CV NEWS FEED // Twenty-one Republican attorneys general filed a motion in federal district court Thursday seeking to stop a Biden administration parole policy allowing tens of thousands of migrants to enter the country each month.
The coalition was led by Republican Texas Attorney General Ken Paxton and joined by America First Legal (AFL), a conservative legal group.
“The underlying lawsuit aims to stop the Biden Administration’s ‘parole’ scheme that allows 30,000 aliens from Cuba, Haiti, Nicaragua, and Venezuela (CHNV) to enter the country each month and remain–indefinitely,” AFL noted in a press release sent out shortly after the filing.
“The program allows these aliens–after more or less flying to the destination of their choice–to obtain work permits and ultimately claim public benefits, such as food stamps and welfare,” the group continued.

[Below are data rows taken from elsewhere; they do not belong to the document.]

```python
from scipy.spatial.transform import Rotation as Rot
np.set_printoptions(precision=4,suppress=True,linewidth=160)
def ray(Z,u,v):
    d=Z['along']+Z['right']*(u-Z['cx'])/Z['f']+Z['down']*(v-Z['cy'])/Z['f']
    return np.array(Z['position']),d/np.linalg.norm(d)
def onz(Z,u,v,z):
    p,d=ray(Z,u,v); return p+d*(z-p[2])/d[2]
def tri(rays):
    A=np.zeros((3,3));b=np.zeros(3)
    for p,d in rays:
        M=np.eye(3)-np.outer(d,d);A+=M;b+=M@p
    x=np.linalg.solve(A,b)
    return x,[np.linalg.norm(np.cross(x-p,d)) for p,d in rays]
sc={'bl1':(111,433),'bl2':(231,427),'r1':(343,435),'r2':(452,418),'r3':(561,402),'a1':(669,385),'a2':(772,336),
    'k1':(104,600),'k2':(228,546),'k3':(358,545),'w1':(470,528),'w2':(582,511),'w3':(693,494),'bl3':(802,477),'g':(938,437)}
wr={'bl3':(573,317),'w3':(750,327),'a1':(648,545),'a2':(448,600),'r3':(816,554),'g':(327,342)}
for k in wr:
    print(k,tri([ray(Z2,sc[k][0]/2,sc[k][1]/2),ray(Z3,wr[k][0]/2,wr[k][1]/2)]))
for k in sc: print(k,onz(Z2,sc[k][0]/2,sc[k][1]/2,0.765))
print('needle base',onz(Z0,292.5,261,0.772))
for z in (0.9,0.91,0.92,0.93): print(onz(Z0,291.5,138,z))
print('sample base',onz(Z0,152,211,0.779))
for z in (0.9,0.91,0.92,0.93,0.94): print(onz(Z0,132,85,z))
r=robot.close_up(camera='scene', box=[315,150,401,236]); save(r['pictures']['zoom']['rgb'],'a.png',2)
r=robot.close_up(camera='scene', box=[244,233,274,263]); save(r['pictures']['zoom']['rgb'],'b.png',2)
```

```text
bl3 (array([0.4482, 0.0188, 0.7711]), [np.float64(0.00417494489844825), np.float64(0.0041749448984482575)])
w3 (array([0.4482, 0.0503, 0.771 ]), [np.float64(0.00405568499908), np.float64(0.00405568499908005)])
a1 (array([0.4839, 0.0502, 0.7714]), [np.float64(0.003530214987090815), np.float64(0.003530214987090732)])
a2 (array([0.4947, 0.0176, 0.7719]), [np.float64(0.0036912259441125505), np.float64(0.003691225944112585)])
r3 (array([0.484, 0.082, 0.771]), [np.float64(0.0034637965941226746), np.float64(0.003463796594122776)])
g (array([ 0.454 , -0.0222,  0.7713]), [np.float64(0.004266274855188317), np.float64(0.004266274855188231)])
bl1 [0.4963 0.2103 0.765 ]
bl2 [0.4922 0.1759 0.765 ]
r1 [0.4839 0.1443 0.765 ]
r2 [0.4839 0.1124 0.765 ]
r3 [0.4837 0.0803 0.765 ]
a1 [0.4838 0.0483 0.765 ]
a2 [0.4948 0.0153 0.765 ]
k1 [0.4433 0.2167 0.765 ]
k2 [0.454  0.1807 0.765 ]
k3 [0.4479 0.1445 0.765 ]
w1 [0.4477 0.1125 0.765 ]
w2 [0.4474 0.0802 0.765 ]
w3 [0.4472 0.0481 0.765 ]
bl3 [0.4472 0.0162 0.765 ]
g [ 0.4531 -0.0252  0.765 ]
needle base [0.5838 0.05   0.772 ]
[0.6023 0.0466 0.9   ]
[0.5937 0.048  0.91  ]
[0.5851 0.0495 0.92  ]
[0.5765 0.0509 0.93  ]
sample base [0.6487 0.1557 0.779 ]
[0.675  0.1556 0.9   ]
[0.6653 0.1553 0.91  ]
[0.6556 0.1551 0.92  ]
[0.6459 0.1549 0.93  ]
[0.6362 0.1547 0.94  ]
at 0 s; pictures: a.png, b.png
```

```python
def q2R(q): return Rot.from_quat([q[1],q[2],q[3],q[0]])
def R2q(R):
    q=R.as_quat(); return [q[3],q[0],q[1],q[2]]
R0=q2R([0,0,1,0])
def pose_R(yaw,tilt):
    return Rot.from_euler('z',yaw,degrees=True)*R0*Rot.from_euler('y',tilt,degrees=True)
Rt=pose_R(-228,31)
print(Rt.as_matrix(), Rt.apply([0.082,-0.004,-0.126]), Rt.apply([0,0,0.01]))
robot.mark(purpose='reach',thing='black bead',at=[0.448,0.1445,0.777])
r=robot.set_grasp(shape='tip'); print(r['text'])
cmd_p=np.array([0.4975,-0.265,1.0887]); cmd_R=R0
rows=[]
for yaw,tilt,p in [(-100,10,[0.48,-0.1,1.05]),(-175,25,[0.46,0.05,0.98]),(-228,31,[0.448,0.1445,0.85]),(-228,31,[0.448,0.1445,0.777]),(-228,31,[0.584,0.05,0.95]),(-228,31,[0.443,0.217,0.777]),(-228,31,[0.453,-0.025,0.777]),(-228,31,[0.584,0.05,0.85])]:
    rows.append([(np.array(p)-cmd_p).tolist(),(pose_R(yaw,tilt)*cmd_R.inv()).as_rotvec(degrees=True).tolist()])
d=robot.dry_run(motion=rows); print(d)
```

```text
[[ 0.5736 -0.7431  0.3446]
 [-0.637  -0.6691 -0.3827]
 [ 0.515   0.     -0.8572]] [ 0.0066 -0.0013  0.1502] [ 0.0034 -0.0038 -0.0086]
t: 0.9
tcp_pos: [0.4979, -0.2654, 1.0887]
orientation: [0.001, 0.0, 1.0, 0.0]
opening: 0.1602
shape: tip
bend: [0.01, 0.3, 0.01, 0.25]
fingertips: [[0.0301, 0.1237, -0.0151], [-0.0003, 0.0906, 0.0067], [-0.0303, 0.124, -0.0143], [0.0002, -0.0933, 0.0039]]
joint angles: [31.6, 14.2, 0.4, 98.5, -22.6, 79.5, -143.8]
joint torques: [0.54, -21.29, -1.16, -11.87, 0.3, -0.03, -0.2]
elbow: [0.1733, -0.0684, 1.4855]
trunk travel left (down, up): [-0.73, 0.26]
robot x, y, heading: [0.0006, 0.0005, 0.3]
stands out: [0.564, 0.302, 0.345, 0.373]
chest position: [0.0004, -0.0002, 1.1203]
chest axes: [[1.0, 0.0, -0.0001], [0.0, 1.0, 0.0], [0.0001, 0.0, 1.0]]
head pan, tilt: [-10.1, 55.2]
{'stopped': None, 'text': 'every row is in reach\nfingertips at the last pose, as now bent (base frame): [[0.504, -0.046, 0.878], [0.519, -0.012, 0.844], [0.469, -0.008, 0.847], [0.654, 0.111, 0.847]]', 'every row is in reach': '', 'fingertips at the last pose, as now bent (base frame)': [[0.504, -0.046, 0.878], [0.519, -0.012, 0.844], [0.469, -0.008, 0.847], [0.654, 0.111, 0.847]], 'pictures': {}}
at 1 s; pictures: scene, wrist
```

AFL added that the administration’s parole “program floods our country with legions of illegal aliens who should not be here, only further worsening the worst immigration crisis in our nation’s history.”
Friday morning, Republican Missouri Attorney General Andrew Bailey took to X (formerly Twitter), writing that he was “proud” to join the motion with Paxton “and other AGs to halt the invasion at our southern border.”
In a post to X, AFL explained that Biden and his Homeland Security Secretary Alejandro Mayorkas announced the controversial parole program in January 2023.
“The program makes use of ‘parole,’ which is a strictly limited authority intended to allow aliens to enter the country without a visa in emergency situations,” described the legal group. “Under the Trump administration, it was normal for the parole authority to be used a few dozen times a month.”
“This new program makes a mockery of the parole authority, using it to create an entirely new parallel immigration system outside the control of Congress,” AFL continued:
The program essentially creates a “visa-free” immigration program for aliens from those countries. The program required minimal vetting that is laughably lax. Program participants do not need to have a visa or even have any kind of interview with a U.S. official before being approved for travel to the USA.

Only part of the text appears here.